The CyberWire Daily Podcast 5.15.19
Ep 844 | 5.15.19

Sharing espionage tools and infrastructure. Speculative execution flaws found in Intel chips. A big Patch Tuesday. CrowdStrike’s IPO. WhatsApp exploitation. Cyber Solarium. Ransomware in Baltimore.

Transcript

Dave Bittner: [00:00:03] Chinese domestic and foreign intelligence services are cooperating more closely in cyberspace. Another set of speculative execution issues is found in Intel chips. This month's Patch Tuesday was a big one. CrowdStrike files for its long-anticipated IPO. We'll talk WhatsApp, spyware and zero-days. Apple may be required to open its devices to apps from third-party stores. The Cyber Solarium is ready to get started, and Russia offers a helpful hand. And Baltimore continues to suffer from ransomware.

Dave Bittner: [00:00:41] Now a moment to tell you about our sponsor ObserveIT. The greatest threat to businesses today isn't the outsider trying to get in.

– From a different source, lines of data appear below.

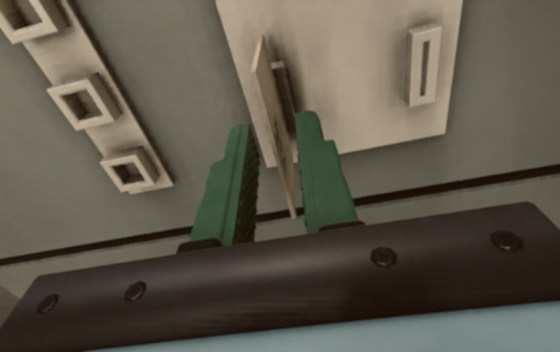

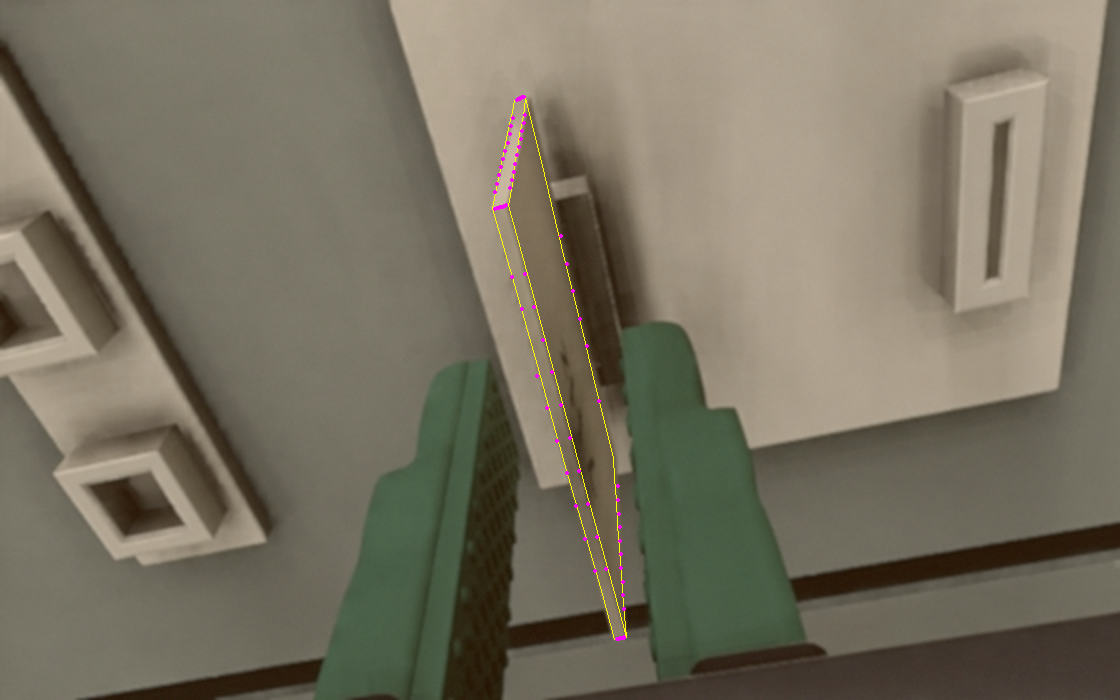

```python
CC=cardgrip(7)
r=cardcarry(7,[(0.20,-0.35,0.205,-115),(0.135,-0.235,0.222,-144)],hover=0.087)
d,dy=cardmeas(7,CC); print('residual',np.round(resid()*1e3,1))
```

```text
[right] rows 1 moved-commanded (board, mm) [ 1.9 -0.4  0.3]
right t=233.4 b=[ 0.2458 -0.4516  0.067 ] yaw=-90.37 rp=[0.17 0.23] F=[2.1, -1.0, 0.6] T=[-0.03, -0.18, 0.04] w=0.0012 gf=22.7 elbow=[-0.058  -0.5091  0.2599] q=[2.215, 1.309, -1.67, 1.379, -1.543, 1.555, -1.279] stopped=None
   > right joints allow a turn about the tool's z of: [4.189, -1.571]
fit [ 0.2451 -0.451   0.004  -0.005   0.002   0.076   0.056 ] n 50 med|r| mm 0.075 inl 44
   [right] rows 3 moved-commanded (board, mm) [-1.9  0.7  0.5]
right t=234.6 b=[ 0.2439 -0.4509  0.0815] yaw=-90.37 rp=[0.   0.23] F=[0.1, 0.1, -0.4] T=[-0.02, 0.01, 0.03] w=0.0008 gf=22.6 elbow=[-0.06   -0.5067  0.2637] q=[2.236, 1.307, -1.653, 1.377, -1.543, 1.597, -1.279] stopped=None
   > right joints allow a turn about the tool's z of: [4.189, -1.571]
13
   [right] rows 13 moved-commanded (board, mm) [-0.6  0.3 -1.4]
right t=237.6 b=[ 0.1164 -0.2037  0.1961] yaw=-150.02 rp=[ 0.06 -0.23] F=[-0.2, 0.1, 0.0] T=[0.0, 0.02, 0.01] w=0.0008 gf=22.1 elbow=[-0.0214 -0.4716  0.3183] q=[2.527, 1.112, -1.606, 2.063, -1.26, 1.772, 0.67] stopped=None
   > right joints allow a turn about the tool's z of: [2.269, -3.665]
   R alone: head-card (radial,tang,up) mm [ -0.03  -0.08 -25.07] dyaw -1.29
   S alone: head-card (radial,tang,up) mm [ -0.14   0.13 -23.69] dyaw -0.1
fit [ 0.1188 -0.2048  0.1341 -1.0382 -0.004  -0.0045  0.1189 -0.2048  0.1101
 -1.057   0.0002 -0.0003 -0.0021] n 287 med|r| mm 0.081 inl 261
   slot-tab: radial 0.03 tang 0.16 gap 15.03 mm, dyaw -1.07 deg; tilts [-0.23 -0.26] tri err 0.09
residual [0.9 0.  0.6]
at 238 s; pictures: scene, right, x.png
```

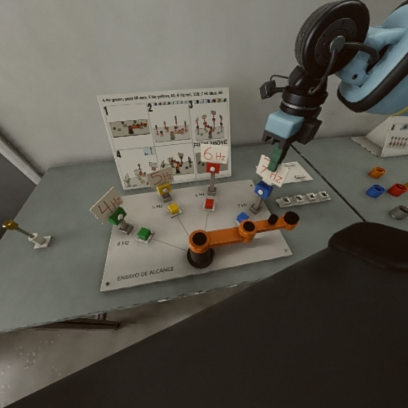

It's the people you trust, the ones who already have the keys - your employees, contractors and privileged users. According to a recent CA Technologies research report, 53 percent of organizations confirmed insider attacks within the last 12 months. Can you afford to ignore this real and growing threat? With ObserveIT, you don't have to. See, most security tools only analyze computer, network or system data. But to stop insider threats, you need to track a combination of user and data activity. ObserveIT combats insider threats by enabling your security team to detect risky activity, investigate in minutes, effectively respond and stop data loss. Want to see it in action for yourself? Try ObserveIT free - no installation required - at observeit.com/cyberwire. That's observeit.com/cyberwire. And we thank ObserveIT for sponsoring our show.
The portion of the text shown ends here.